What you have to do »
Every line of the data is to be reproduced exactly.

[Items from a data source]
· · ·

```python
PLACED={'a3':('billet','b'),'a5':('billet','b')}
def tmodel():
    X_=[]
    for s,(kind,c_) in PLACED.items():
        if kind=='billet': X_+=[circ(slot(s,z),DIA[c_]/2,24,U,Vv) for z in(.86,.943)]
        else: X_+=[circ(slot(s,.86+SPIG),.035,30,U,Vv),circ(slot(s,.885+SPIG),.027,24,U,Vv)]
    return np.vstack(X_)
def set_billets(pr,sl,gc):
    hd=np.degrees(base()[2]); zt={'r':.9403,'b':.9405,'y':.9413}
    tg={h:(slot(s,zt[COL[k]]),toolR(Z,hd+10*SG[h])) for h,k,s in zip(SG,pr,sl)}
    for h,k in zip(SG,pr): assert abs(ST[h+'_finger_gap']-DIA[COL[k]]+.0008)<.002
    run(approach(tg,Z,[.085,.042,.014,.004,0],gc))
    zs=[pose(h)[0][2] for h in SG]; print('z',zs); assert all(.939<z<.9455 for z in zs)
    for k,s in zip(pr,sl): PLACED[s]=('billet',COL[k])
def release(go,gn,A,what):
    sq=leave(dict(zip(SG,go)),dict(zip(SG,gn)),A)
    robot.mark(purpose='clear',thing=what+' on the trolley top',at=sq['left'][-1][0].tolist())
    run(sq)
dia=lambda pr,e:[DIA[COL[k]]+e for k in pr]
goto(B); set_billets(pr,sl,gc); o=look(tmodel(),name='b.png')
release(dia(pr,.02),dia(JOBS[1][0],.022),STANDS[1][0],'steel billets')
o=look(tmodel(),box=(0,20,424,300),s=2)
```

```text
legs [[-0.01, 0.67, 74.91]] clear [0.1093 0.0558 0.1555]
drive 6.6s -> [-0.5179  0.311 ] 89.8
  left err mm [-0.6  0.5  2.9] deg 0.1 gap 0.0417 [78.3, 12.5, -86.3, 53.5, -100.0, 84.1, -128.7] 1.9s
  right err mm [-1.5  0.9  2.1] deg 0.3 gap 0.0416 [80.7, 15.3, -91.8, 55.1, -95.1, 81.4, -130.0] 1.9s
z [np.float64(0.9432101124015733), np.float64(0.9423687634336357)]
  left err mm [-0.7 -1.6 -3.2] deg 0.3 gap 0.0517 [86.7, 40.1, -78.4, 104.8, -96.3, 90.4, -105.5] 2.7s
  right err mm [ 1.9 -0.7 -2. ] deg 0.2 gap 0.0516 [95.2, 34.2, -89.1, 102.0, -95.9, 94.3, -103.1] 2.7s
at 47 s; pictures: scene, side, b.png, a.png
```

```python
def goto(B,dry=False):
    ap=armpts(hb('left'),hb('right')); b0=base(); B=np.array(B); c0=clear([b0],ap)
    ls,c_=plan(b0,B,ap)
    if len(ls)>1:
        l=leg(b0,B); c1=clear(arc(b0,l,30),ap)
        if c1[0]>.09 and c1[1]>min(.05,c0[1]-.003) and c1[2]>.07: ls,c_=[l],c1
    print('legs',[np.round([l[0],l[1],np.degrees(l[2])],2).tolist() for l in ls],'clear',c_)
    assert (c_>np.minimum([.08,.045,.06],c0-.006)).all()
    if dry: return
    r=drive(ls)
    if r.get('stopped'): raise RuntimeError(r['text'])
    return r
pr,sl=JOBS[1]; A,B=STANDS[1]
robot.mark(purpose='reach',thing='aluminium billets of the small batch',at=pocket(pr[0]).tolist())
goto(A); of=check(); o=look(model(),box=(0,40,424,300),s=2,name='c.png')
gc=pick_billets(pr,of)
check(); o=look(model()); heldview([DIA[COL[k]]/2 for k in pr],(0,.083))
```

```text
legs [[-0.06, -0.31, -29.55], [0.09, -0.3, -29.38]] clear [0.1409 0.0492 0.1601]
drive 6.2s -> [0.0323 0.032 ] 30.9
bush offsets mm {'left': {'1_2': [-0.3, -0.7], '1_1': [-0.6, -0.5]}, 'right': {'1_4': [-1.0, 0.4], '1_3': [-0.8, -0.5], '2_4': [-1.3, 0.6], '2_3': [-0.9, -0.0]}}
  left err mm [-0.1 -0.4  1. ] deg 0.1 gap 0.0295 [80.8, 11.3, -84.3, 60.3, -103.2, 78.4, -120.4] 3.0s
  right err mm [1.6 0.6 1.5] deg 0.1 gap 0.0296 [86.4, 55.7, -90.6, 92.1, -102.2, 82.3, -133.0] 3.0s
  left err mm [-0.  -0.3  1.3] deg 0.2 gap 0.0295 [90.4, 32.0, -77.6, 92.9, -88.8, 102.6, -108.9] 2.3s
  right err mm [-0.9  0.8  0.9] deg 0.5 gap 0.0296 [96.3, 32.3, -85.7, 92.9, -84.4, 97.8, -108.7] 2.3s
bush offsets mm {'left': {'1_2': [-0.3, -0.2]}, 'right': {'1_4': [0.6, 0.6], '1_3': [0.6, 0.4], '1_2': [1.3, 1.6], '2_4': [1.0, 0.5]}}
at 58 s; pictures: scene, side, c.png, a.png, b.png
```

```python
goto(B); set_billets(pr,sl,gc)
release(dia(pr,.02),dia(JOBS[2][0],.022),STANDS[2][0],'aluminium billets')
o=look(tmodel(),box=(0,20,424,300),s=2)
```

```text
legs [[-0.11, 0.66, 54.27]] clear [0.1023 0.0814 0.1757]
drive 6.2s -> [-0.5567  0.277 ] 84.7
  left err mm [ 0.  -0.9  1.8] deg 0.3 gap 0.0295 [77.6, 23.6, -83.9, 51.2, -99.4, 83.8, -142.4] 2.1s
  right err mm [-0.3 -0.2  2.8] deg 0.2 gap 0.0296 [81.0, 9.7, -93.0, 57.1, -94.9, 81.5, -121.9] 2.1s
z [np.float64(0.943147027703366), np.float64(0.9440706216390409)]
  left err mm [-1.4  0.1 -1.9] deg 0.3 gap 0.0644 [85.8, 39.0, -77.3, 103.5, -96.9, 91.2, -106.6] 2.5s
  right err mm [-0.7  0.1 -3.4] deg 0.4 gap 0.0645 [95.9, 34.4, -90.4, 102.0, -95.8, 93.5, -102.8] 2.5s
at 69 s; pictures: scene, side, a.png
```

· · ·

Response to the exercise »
```python
PLACED={'a3':('billet','b'),'a5':('billet','b')}
def tmodel():
    X_=[]
    for s,(kind,c_) in PLACED.items():
        if kind=='billet': X_+=[circ(slot(s,z),DIA[c_]/2,24,U,Vv) for z in(.86,.943)]
        else: X_+=[circ(slot(s,.86+SPIG),.035,30,U,Vv),circ(slot(s,.885+SPIG),.027,24,U,Vv)]
    return np.vstack(X_)
def set_billets(pr,sl,gc):
    hd=np.degrees(base()[2]); zt={'r':.9403,'b':.9405,'y':.9413}
    tg={h:(slot(s,zt[COL[k]]),toolR(Z,hd+10*SG[h])) for h,k,s in zip(SG,pr,sl)}
    for h,k in zip(SG,pr): assert abs(ST[h+'_finger_gap']-DIA[COL[k]]+.0008)<.002
    run(approach(tg,Z,[.085,.042,.014,.004,0],gc))
    zs=[pose(h)[0][2] for h in SG]; print('z',zs); assert all(.939<z<.9455 for z in zs)
    for k,s in zip(pr,sl): PLACED[s]=('billet',COL[k])
def release(go,gn,A,what):
    sq=leave(dict(zip(SG,go)),dict(zip(SG,gn)),A)
    robot.mark(purpose='clear',thing=what+' on the trolley top',at=sq['left'][-1][0].tolist())
    run(sq)
dia=lambda pr,e:[DIA[COL[k]]+e for k in pr]
goto(B); set_billets(pr,sl,gc); o=look(tmodel(),name='b.png')
release(dia(pr,.02),dia(JOBS[1][0],.022),STANDS[1][0],'steel billets')
o=look(tmodel(),box=(0,20,424,300),s=2)
```

```text
legs [[-0.01, 0.67, 74.91]] clear [0.1093 0.0558 0.1555]
drive 6.6s -> [-0.5179  0.311 ] 89.8
  left err mm [-0.6  0.5  2.9] deg 0.1 gap 0.0417 [78.3, 12.5, -86.3, 53.5, -100.0, 84.1, -128.7] 1.9s
  right err mm [-1.5  0.9  2.1] deg 0.3 gap 0.0416 [80.7, 15.3, -91.8, 55.1, -95.1, 81.4, -130.0] 1.9s
z [np.float64(0.9432101124015733), np.float64(0.9423687634336357)]
  left err mm [-0.7 -1.6 -3.2] deg 0.3 gap 0.0517 [86.7, 40.1, -78.4, 104.8, -96.3, 90.4, -105.5] 2.7s
  right err mm [ 1.9 -0.7 -2. ] deg 0.2 gap 0.0516 [95.2, 34.2, -89.1, 102.0, -95.9, 94.3, -103.1] 2.7s
at 47 s; pictures: scene, side, b.png, a.png
```

```python
def goto(B,dry=False):
    ap=armpts(hb('left'),hb('right')); b0=base(); B=np.array(B); c0=clear([b0],ap)
    ls,c_=plan(b0,B,ap)
    if len(ls)>1:
        l=leg(b0,B); c1=clear(arc(b0,l,30),ap)
        if c1[0]>.09 and c1[1]>min(.05,c0[1]-.003) and c1[2]>.07: ls,c_=[l],c1
    print('legs',[np.round([l[0],l[1],np.degrees(l[2])],2).tolist() for l in ls],'clear',c_)
    assert (c_>np.minimum([.08,.045,.06],c0-.006)).all()
    if dry: return
    r=drive(ls)
    if r.get('stopped'): raise RuntimeError(r['text'])
    return r
pr,sl=JOBS[1]; A,B=STANDS[1]
robot.mark(purpose='reach',thing='aluminium billets of the small batch',at=pocket(pr[0]).tolist())
goto(A); of=check(); o=look(model(),box=(0,40,424,300),s=2,name='c.png')
gc=pick_billets(pr,of)
check(); o=look(model()); heldview([DIA[COL[k]]/2 for k in pr],(0,.083))
```

```text
legs [[-0.06, -0.31, -29.55], [0.09, -0.3, -29.38]] clear [0.1409 0.0492 0.1601]
drive 6.2s -> [0.0323 0.032 ] 30.9
bush offsets mm {'left': {'1_2': [-0.3, -0.7], '1_1': [-0.6, -0.5]}, 'right': {'1_4': [-1.0, 0.4], '1_3': [-0.8, -0.5], '2_4': [-1.3, 0.6], '2_3': [-0.9, -0.0]}}
  left err mm [-0.1 -0.4  1. ] deg 0.1 gap 0.0295 [80.8, 11.3, -84.3, 60.3, -103.2, 78.4, -120.4] 3.0s
  right err mm [1.6 0.6 1.5] deg 0.1 gap 0.0296 [86.4, 55.7, -90.6, 92.1, -102.2, 82.3, -133.0] 3.0s
  left err mm [-0.  -0.3  1.3] deg 0.2 gap 0.0295 [90.4, 32.0, -77.6, 92.9, -88.8, 102.6, -108.9] 2.3s
  right err mm [-0.9  0.8  0.9] deg 0.5 gap 0.0296 [96.3, 32.3, -85.7, 92.9, -84.4, 97.8, -108.7] 2.3s
bush offsets mm {'left': {'1_2': [-0.3, -0.2]}, 'right': {'1_4': [0.6, 0.6], '1_3': [0.6, 0.4], '1_2': [1.3, 1.6], '2_4': [1.0, 0.5]}}
at 58 s; pictures: scene, side, c.png, a.png, b.png
```

```python
goto(B); set_billets(pr,sl,gc)
release(dia(pr,.02),dia(JOBS[2][0],.022),STANDS[2][0],'aluminium billets')
o=look(tmodel(),box=(0,20,424,300),s=2)
```

```text
legs [[-0.11, 0.66, 54.27]] clear [0.1023 0.0814 0.1757]
drive 6.2s -> [-0.5567  0.277 ] 84.7
  left err mm [ 0.  -0.9  1.8] deg 0.3 gap 0.0295 [77.6, 23.6, -83.9, 51.2, -99.4, 83.8, -142.4] 2.1s
  right err mm [-0.3 -0.2  2.8] deg 0.2 gap 0.0296 [81.0, 9.7, -93.0, 57.1, -94.9, 81.5, -121.9] 2.1s
z [np.float64(0.943147027703366), np.float64(0.9440706216390409)]
  left err mm [-1.4  0.1 -1.9] deg 0.3 gap 0.0644 [85.8, 39.0, -77.3, 103.5, -96.9, 91.2, -106.6] 2.5s
  right err mm [-0.7  0.1 -3.4] deg 0.4 gap 0.0645 [95.9, 34.4, -90.4, 102.0, -95.8, 93.5, -102.8] 2.5s
at 69 s; pictures: scene, side, a.png
```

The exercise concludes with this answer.